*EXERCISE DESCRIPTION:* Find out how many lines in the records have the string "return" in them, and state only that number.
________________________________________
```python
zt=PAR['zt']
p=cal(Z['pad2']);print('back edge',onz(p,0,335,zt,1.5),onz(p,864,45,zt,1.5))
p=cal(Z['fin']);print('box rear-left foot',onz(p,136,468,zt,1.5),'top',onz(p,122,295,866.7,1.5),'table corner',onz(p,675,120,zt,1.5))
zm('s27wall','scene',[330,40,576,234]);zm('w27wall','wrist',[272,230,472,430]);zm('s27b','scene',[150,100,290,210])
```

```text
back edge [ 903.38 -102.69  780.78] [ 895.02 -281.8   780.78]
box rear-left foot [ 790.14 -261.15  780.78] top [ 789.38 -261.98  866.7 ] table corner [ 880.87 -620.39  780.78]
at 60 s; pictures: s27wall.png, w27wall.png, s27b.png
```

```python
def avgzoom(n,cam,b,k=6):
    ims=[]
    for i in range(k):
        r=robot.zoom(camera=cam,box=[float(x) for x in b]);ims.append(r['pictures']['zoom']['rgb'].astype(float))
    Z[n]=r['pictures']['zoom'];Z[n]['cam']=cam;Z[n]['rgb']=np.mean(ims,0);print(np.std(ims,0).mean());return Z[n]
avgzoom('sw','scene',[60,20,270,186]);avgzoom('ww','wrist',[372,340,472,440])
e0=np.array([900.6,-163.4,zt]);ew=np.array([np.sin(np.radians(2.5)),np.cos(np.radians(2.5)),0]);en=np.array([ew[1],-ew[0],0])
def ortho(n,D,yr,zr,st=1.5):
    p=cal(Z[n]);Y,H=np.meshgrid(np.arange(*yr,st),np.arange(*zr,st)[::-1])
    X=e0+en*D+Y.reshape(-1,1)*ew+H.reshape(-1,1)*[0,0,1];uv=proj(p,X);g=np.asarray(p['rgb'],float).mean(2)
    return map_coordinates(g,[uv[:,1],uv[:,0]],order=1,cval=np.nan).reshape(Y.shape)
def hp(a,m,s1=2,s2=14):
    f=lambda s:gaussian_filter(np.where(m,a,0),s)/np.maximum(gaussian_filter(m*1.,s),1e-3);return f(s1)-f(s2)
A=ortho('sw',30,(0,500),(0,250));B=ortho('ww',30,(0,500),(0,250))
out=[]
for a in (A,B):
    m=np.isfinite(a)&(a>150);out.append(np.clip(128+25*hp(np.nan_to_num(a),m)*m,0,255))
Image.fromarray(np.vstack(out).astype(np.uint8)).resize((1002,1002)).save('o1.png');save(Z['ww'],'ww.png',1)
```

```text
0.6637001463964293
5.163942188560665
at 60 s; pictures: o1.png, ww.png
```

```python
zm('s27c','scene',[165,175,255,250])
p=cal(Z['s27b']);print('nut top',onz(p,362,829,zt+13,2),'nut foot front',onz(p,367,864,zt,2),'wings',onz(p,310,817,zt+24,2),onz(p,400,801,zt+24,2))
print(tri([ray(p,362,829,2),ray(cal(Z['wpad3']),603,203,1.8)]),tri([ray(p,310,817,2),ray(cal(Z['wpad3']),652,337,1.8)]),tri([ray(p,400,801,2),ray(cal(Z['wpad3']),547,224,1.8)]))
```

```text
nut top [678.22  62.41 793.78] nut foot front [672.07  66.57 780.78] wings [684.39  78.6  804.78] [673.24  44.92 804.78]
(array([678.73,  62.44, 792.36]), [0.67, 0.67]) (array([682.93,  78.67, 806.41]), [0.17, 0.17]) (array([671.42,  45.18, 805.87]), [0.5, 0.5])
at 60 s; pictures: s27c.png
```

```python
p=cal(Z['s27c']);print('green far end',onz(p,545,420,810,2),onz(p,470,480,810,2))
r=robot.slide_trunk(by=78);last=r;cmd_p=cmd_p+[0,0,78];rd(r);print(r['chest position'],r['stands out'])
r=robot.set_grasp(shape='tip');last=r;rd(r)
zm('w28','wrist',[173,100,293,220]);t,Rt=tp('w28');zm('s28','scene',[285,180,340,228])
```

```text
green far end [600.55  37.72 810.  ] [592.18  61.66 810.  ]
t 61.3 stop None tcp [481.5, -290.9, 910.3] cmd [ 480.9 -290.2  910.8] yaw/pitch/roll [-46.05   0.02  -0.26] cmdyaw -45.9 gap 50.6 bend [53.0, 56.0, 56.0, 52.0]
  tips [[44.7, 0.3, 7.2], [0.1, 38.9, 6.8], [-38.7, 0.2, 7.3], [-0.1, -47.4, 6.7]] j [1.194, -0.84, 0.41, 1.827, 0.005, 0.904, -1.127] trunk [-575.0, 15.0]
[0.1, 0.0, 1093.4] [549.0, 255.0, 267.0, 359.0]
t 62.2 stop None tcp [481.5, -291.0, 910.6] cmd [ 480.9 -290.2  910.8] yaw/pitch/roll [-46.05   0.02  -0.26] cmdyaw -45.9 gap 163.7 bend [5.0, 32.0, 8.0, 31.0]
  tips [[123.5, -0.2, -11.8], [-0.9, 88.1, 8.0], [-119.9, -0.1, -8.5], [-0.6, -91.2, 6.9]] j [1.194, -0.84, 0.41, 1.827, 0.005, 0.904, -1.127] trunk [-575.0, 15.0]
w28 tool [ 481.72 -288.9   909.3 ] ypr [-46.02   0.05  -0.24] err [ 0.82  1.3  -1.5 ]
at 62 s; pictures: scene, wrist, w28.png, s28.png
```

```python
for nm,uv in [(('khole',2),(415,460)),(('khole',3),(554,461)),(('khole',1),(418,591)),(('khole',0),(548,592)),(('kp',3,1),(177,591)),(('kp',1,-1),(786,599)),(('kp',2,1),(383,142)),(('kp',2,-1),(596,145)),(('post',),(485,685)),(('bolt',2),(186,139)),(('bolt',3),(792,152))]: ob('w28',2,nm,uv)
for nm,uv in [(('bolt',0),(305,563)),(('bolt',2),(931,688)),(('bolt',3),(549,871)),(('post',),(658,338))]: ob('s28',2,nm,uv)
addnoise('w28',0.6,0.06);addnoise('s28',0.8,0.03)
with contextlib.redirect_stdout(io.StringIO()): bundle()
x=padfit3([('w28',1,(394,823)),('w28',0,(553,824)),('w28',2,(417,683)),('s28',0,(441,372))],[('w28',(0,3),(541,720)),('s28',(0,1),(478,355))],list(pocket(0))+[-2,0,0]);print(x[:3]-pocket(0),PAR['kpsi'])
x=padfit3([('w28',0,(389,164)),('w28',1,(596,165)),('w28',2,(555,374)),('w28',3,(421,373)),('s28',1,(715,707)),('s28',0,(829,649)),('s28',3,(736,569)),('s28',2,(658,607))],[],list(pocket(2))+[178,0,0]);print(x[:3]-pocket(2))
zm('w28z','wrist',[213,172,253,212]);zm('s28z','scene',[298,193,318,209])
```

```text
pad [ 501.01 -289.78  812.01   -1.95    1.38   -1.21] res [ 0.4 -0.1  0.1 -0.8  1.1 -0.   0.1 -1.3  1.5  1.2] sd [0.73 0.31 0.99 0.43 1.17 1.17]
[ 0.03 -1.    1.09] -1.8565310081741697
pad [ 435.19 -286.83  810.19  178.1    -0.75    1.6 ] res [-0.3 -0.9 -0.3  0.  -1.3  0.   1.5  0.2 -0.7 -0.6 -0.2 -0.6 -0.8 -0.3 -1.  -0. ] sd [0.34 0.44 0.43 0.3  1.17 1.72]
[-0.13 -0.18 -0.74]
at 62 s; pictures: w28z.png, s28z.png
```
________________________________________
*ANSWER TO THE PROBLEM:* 3